Annual meetings are a tremendous opportunity to align your team on its priorities, deepen relationships, and strengthen a healthy and effective team culture. So, it’s a shame just how often leaders don’t take full advantage of the opportunity that their team retreat presents.
The main problem is that when leaders are planning for these meetings, they usually only ask themselves one question: What should we do with our time?
It’s not a bad question, but it’s certainly not the best question. Thinking only about this one dimension, simply dropping in content and topics to fill the time between the beginning and end of the days, is a recipe for a forgettable and largely unproductive experience.
A team meeting is not an event to be planned—it’s a tool to be used. Instead of thinking about how to use the time, leaders need to think about what impact they want the time to have!
So, when I’m partnering with a client to design a truly meaningful annual retreat, I’ve ask 4 key questions to help define what true success looks like. Those four questions are:
1. What do we want people to know?
2. What do we want people to believe?
3. How do we people to feel?
4. What do we want people to do?
Question 1: What do we want people to know?
I’ve been to more than one team retreat that had at least one full day’s agenda made up of nothing but department heads sharing department updates with lots of department slides leaving a little time left over for lunch, bathroom breaks, and frequent trips to the coffee station to keep everyone awake.
What do we want people to know? is not the same as What is all the information that we could possibly share?
Focus presentations on information that actually matters right now. If you want to include department updates, make sure presenters are aware of the broader goals for the retreat and help them find ways to connect their updates to those themes. Prioritize the information that matters most right now and save the rest for some other venue or medium down the road. Make sure presenters are thinking like teachers imparting knowledge, not presenters listing data and factoids.
Being clear from the outset on what you want your team to know by the time you leave will help prevent your top priorities from being washed away in a flood of information.
Question 2: What do you want people to believe?
A while back, I was at an annual company meeting during which the CEO unveiled the company’s new 5 Core Values that he and the rest of the leadership team had spent the last 6 months hammering out with another consultant. The 5 Pillars were nicely laid out on well-designed slides with all sorts of poster-worthy copy underneath. When I looked around the room I could see that although everyone now knew what the new Core Values were—nobody believed any of it.
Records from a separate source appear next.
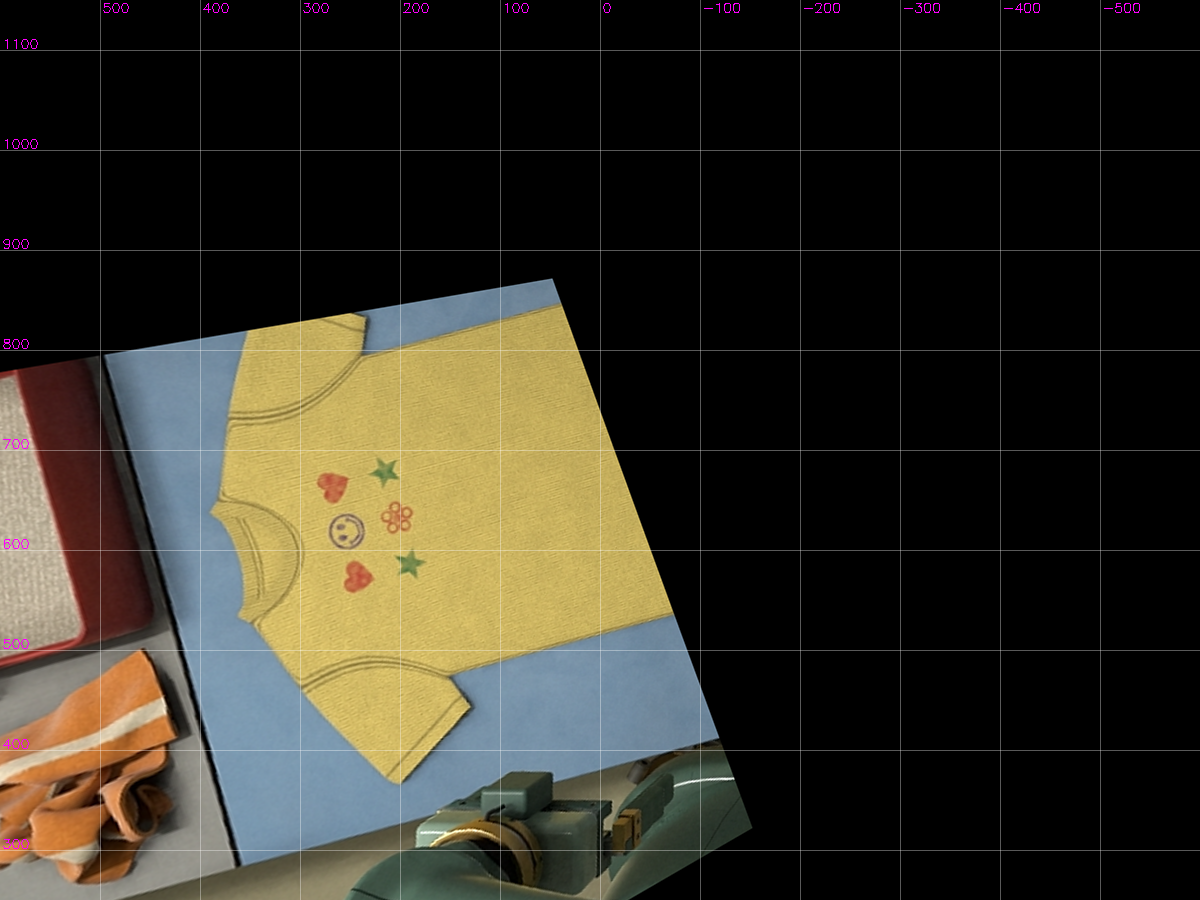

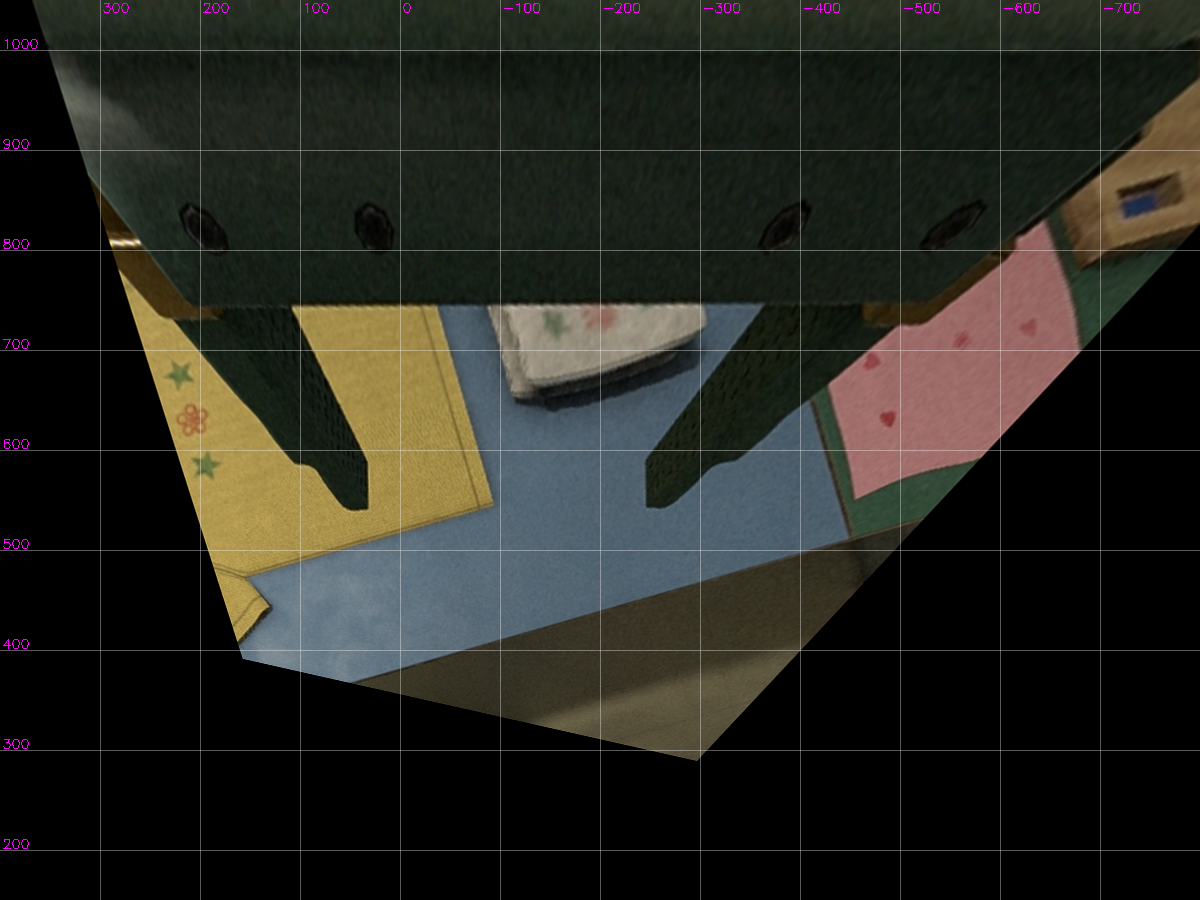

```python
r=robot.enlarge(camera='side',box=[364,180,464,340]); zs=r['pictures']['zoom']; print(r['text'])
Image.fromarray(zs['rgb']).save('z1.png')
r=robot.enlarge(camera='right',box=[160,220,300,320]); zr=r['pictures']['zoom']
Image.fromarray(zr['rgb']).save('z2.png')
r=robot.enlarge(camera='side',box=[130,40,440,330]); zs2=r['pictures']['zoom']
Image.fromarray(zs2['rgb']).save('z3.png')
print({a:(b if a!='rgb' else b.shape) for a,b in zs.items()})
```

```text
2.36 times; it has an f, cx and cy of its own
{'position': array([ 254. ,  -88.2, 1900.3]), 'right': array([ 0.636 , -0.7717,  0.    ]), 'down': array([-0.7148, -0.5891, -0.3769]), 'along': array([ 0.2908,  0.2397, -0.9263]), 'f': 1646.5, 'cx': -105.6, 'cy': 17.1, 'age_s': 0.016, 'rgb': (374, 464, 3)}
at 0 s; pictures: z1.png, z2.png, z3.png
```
Knowledge and belief are not the same thing. Question 2 asks that we get real about what doubts our team might have. What experiences from the past might inhibit engagement in the future? What information might require a more robust argument or some candid discussion? How can we give our teams’ some time to kick the tires and build confidence in these new ideas?
All the information in the world is meaningless if our people don’t believe it. The CEO above would have been much more effective if he had taken the time to make a case as to why these new values deserved belief.
Question 3: How do we want people to feel?
The let’s-keep-things-professional-and-avoid-the-touchy-feely-leaders will skip over this question at their own peril. Even the leaders that get it are often preoccupied with only 2 emotions when they plan their retreats: fun and boredom. (As in, let’s plan a fun icebreaker after lunch so that we don’t induce too much boredom.)
A successful retreat requires more than a happy hour and a couple icebreakers to get the real emotional impact you need to build trust and engage people in real change. If you’re worried your content is going to bore the team, it’s worth asking why it’s there in the first place. If it truly is important, there is likely an emotional aspect of the conversation to harness—don’t avoid it, embrace it!
Here’s a short list of emotions that might be relevant at your next meeting:
Optimism
Discomfort
Confidence
Excitement
Calm
Connection
Challenge
Frustration
Competitiveness
Responsibility
Joy
Accomplishment
We humans do our best work when we are both intellectually and emotionally engaged. Thinking through our emotional goals for the retreat get you even clearer on the core purpose of your meeting and get your people actively involved.
Question 4: What do you want people to do?
I’ve been on lots of annual meetings filled with interesting information and vibrant discussion. Happy hours were well-attended and jolly. Participants seemed relatively satisfied with the time together! And when everyone gets back to the office they go right back to business as usual.
Nothing. Changes.
What’s the point?! These meetings cost good time and money—they should have a real impact. They should move things forward. They should make a difference. So be clear about what the difference is that you’re trying to create from the outset.
Whether it’s clarifying your priorities, making key decisions that drive execution, implementing more effective work practices, or deepening relationships to increase actual collaboration—be clear on the behavioral changes you’re hoping to generate and share them with the team right from the start.
These 4 simple questions will help squeeze more juice out of just about any meeting. In most of my retreat and meeting plans, I include a simple 4-box table like the one below. to anchor me in the essential purpose of our time together.
Leaders who plan meetings with these 4 questions in mind are creating something much more powerful than an event—they’re creating an experience. An event happens. An experience changes the way we think, interact, connect, and behave moving forward. And moving forward is what a great retreat is all about.